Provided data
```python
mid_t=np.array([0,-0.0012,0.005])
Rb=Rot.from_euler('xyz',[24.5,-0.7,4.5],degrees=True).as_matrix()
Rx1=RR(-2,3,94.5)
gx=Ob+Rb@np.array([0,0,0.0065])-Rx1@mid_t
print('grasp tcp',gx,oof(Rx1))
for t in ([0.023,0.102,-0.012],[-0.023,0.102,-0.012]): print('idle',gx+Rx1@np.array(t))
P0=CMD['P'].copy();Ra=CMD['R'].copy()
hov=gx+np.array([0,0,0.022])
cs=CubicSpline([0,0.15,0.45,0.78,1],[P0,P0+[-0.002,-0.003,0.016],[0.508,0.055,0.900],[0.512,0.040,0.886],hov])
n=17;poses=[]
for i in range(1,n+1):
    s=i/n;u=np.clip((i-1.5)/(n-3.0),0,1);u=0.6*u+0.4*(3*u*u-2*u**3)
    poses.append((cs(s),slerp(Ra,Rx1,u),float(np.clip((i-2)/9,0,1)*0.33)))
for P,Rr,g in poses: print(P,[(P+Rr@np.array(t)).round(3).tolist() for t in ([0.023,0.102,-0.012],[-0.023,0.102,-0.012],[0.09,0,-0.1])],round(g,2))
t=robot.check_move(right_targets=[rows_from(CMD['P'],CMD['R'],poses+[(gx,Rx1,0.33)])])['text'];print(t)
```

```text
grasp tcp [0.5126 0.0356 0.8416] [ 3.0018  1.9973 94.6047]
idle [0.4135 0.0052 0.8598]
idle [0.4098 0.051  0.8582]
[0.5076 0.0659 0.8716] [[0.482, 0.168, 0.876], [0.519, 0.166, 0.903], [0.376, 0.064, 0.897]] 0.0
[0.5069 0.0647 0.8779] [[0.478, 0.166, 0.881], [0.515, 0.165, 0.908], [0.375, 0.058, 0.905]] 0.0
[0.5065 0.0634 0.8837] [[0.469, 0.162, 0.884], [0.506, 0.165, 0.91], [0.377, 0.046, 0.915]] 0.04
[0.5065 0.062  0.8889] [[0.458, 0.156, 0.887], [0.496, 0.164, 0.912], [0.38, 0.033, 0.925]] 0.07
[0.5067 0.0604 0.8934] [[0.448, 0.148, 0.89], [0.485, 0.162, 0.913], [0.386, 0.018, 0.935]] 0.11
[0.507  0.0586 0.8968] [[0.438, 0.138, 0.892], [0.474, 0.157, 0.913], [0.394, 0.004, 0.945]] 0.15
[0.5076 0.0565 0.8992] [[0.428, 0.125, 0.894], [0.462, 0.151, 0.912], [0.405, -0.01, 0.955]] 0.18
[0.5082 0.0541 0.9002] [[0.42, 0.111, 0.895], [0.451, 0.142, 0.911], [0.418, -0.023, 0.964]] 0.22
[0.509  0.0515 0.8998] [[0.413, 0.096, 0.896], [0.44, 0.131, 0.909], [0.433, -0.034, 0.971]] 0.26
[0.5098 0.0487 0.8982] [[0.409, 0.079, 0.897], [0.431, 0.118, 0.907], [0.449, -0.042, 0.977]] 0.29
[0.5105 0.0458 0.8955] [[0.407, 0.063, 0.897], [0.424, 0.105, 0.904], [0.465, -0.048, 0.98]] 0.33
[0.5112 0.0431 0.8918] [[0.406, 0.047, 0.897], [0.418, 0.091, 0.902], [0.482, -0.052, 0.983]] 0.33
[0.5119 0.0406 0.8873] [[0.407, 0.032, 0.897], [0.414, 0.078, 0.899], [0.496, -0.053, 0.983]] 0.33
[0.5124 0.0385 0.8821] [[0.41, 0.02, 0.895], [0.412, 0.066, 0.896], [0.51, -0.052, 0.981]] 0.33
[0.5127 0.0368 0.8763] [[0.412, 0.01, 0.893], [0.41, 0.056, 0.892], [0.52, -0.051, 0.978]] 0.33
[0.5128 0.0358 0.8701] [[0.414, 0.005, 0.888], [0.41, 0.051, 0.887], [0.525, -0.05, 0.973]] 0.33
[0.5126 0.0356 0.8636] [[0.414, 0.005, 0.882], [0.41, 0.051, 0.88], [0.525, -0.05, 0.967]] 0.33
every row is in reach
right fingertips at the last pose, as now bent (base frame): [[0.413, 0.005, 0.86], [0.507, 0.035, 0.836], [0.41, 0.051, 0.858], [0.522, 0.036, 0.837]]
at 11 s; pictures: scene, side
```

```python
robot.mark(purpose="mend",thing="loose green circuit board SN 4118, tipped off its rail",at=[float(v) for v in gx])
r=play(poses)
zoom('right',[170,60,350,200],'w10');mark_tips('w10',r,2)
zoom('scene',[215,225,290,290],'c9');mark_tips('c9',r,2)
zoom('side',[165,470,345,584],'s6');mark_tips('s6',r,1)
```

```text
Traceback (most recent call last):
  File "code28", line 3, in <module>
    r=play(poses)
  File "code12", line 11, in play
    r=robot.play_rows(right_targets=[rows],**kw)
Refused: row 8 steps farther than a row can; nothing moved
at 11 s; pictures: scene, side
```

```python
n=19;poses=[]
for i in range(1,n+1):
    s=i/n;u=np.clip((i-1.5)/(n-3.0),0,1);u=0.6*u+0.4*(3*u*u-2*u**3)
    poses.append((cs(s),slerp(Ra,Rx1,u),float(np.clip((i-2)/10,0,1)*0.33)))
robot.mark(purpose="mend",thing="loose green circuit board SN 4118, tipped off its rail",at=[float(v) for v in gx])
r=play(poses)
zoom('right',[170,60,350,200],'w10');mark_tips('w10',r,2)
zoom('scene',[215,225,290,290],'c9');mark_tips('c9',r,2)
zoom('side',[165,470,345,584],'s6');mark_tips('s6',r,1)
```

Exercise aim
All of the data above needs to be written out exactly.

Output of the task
```python
mid_t=np.array([0,-0.0012,0.005])
Rb=Rot.from_euler('xyz',[24.5,-0.7,4.5],degrees=True).as_matrix()
Rx1=RR(-2,3,94.5)
gx=Ob+Rb@np.array([0,0,0.0065])-Rx1@mid_t
print('grasp tcp',gx,oof(Rx1))
for t in ([0.023,0.102,-0.012],[-0.023,0.102,-0.012]): print('idle',gx+Rx1@np.array(t))
P0=CMD['P'].copy();Ra=CMD['R'].copy()
hov=gx+np.array([0,0,0.022])
cs=CubicSpline([0,0.15,0.45,0.78,1],[P0,P0+[-0.002,-0.003,0.016],[0.508,0.055,0.900],[0.512,0.040,0.886],hov])
n=17;poses=[]
for i in range(1,n+1):
    s=i/n;u=np.clip((i-1.5)/(n-3.0),0,1);u=0.6*u+0.4*(3*u*u-2*u**3)
    poses.append((cs(s),slerp(Ra,Rx1,u),float(np.clip((i-2)/9,0,1)*0.33)))
for P,Rr,g in poses: print(P,[(P+Rr@np.array(t)).round(3).tolist() for t in ([0.023,0.102,-0.012],[-0.023,0.102,-0.012],[0.09,0,-0.1])],round(g,2))
t=robot.check_move(right_targets=[rows_from(CMD['P'],CMD['R'],poses+[(gx,Rx1,0.33)])])['text'];print(t)
```

```text
grasp tcp [0.5126 0.0356 0.8416] [ 3.0018  1.9973 94.6047]
idle [0.4135 0.0052 0.8598]
idle [0.4098 0.051  0.8582]
[0.5076 0.0659 0.8716] [[0.482, 0.168, 0.876], [0.519, 0.166, 0.903], [0.376, 0.064, 0.897]] 0.0
[0.5069 0.0647 0.8779] [[0.478, 0.166, 0.881], [0.515, 0.165, 0.908], [0.375, 0.058, 0.905]] 0.0
[0.5065 0.0634 0.8837] [[0.469, 0.162, 0.884], [0.506, 0.165, 0.91], [0.377, 0.046, 0.915]] 0.04
[0.5065 0.062  0.8889] [[0.458, 0.156, 0.887], [0.496, 0.164, 0.912], [0.38, 0.033, 0.925]] 0.07
[0.5067 0.0604 0.8934] [[0.448, 0.148, 0.89], [0.485, 0.162, 0.913], [0.386, 0.018, 0.935]] 0.11
[0.507  0.0586 0.8968] [[0.438, 0.138, 0.892], [0.474, 0.157, 0.913], [0.394, 0.004, 0.945]] 0.15
[0.5076 0.0565 0.8992] [[0.428, 0.125, 0.894], [0.462, 0.151, 0.912], [0.405, -0.01, 0.955]] 0.18
[0.5082 0.0541 0.9002] [[0.42, 0.111, 0.895], [0.451, 0.142, 0.911], [0.418, -0.023, 0.964]] 0.22
[0.509  0.0515 0.8998] [[0.413, 0.096, 0.896], [0.44, 0.131, 0.909], [0.433, -0.034, 0.971]] 0.26
[0.5098 0.0487 0.8982] [[0.409, 0.079, 0.897], [0.431, 0.118, 0.907], [0.449, -0.042, 0.977]] 0.29
[0.5105 0.0458 0.8955] [[0.407, 0.063, 0.897], [0.424, 0.105, 0.904], [0.465, -0.048, 0.98]] 0.33
[0.5112 0.0431 0.8918] [[0.406, 0.047, 0.897], [0.418, 0.091, 0.902], [0.482, -0.052, 0.983]] 0.33
[0.5119 0.0406 0.8873] [[0.407, 0.032, 0.897], [0.414, 0.078, 0.899], [0.496, -0.053, 0.983]] 0.33
[0.5124 0.0385 0.8821] [[0.41, 0.02, 0.895], [0.412, 0.066, 0.896], [0.51, -0.052, 0.981]] 0.33
[0.5127 0.0368 0.8763] [[0.412, 0.01, 0.893], [0.41, 0.056, 0.892], [0.52, -0.051, 0.978]] 0.33
[0.5128 0.0358 0.8701] [[0.414, 0.005, 0.888], [0.41, 0.051, 0.887], [0.525, -0.05, 0.973]] 0.33
[0.5126 0.0356 0.8636] [[0.414, 0.005, 0.882], [0.41, 0.051, 0.88], [0.525, -0.05, 0.967]] 0.33
every row is in reach
right fingertips at the last pose, as now bent (base frame): [[0.413, 0.005, 0.86], [0.507, 0.035, 0.836], [0.41, 0.051, 0.858], [0.522, 0.036, 0.837]]
at 11 s; pictures: scene, side
```

```python
robot.mark(purpose="mend",thing="loose green circuit board SN 4118, tipped off its rail",at=[float(v) for v in gx])
r=play(poses)
zoom('right',[170,60,350,200],'w10');mark_tips('w10',r,2)
zoom('scene',[215,225,290,290],'c9');mark_tips('c9',r,2)
zoom('side',[165,470,345,584],'s6');mark_tips('s6',r,1)
```

```text
Traceback (most recent call last):
  File "code28", line 3, in <module>
    r=play(poses)
  File "code12", line 11, in play
    r=robot.play_rows(right_targets=[rows],**kw)
Refused: row 8 steps farther than a row can; nothing moved
at 11 s; pictures: scene, side
```

```python
n=19;poses=[]
for i in range(1,n+1):
    s=i/n;u=np.clip((i-1.5)/(n-3.0),0,1);u=0.6*u+0.4*(3*u*u-2*u**3)
    poses.append((cs(s),slerp(Ra,Rx1,u),float(np.clip((i-2)/10,0,1)*0.33)))
robot.mark(purpose="mend",thing="loose green circuit board SN 4118, tipped off its rail",at=[float(v) for v in gx])
r=play(poses)
zoom('right',[170,60,350,200],'w10');mark_tips('w10',r,2)
zoom('scene',[215,225,290,290],'c9');mark_tips('c9',r,2)
zoom('side',[165,470,345,584],'s6');mark_tips('s6',r,1)
```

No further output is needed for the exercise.